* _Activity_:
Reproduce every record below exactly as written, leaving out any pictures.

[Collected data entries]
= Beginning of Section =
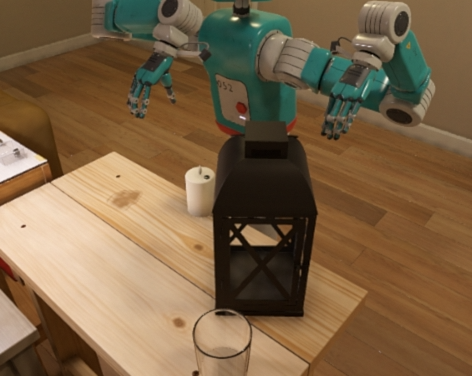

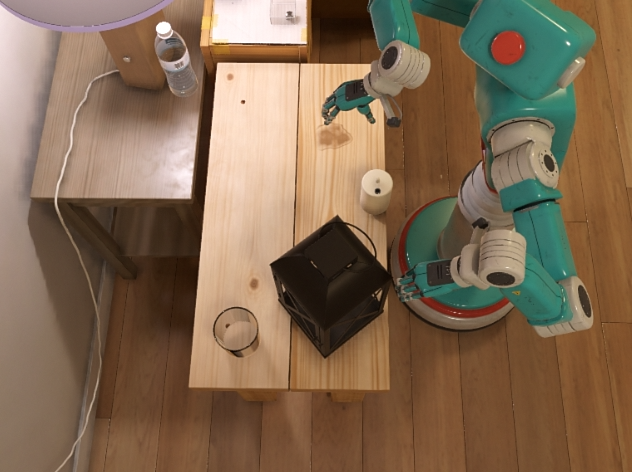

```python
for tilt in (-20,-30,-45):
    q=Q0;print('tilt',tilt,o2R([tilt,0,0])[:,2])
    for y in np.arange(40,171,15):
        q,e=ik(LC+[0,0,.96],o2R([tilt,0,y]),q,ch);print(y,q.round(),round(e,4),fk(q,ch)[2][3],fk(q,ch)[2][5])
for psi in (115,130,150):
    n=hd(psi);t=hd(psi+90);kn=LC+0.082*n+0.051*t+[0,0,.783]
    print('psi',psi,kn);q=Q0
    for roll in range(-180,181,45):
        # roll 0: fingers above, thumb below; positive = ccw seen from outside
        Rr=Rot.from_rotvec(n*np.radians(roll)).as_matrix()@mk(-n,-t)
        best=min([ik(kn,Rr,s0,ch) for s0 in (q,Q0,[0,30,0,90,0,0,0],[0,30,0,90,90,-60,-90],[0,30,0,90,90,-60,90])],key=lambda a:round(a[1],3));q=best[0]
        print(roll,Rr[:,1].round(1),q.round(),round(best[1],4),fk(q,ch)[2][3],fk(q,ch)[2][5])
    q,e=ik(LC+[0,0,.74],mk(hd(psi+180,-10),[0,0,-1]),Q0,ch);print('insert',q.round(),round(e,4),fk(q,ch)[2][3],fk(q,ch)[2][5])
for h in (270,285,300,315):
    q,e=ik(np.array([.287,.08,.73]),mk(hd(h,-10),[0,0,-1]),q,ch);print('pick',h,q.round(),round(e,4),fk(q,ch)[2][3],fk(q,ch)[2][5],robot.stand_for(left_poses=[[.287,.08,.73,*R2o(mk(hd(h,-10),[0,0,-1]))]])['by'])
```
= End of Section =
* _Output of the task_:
```python
for tilt in (-20,-30,-45):
    q=Q0;print('tilt',tilt,o2R([tilt,0,0])[:,2])
    for y in np.arange(40,171,15):
        q,e=ik(LC+[0,0,.96],o2R([tilt,0,y]),q,ch);print(y,q.round(),round(e,4),fk(q,ch)[2][3],fk(q,ch)[2][5])
for psi in (115,130,150):
    n=hd(psi);t=hd(psi+90);kn=LC+0.082*n+0.051*t+[0,0,.783]
    print('psi',psi,kn);q=Q0
    for roll in range(-180,181,45):
        # roll 0: fingers above, thumb below; positive = ccw seen from outside
        Rr=Rot.from_rotvec(n*np.radians(roll)).as_matrix()@mk(-n,-t)
        best=min([ik(kn,Rr,s0,ch) for s0 in (q,Q0,[0,30,0,90,0,0,0],[0,30,0,90,90,-60,-90],[0,30,0,90,90,-60,90])],key=lambda a:round(a[1],3));q=best[0]
        print(roll,Rr[:,1].round(1),q.round(),round(best[1],4),fk(q,ch)[2][3],fk(q,ch)[2][5])
    q,e=ik(LC+[0,0,.74],mk(hd(psi+180,-10),[0,0,-1]),Q0,ch);print('insert',q.round(),round(e,4),fk(q,ch)[2][3],fk(q,ch)[2][5])
for h in (270,285,300,315):
    q,e=ik(np.array([.287,.08,.73]),mk(hd(h,-10),[0,0,-1]),q,ch);print('pick',h,q.round(),round(e,4),fk(q,ch)[2][3],fk(q,ch)[2][5],robot.stand_for(left_poses=[[.287,.08,.73,*R2o(mk(hd(h,-10),[0,0,-1]))]])['by'])
```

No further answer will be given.